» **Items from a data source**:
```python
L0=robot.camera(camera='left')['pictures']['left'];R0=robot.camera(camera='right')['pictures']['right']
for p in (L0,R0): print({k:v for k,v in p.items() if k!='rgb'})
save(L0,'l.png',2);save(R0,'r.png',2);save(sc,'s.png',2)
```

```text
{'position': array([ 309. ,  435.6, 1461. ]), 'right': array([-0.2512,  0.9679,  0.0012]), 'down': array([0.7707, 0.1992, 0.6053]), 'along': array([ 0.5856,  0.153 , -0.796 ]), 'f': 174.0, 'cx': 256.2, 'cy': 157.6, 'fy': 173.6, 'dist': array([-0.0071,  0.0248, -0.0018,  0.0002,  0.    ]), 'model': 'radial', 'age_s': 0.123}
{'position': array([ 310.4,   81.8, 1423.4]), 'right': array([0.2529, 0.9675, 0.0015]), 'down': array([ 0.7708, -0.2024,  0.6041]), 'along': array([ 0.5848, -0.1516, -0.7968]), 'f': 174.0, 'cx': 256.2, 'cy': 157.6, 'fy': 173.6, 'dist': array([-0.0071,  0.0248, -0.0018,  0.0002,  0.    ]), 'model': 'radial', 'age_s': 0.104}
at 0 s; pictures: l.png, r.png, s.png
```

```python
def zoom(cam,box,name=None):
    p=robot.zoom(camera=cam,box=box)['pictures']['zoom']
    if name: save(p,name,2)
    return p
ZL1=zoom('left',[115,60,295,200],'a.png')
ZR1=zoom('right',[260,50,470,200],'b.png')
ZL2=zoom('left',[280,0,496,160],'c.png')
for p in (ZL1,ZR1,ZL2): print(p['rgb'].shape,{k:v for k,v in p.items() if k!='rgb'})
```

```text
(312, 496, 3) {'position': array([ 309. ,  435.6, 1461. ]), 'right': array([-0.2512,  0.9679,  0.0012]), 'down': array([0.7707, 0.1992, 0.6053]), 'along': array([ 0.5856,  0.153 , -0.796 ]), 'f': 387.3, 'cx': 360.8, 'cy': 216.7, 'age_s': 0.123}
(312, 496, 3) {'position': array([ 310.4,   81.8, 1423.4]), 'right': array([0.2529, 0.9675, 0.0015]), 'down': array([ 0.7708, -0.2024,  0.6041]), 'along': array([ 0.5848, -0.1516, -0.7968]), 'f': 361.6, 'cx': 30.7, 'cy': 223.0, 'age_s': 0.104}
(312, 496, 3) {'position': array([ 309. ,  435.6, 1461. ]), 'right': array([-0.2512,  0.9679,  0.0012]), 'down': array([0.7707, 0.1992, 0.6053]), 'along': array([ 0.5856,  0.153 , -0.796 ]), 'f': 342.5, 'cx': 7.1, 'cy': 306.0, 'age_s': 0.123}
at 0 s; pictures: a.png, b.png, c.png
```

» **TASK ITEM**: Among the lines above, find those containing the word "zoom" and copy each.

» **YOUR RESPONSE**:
def zoom(cam,box,name=None):
    p=robot.zoom(camera=cam,box=box)['pictures']['zoom']
ZL1=zoom('left',[115,60,295,200],'a.png')
ZR1=zoom('right',[260,50,470,200],'b.png')
ZL2=zoom('left',[280,0,496,160],'c.png')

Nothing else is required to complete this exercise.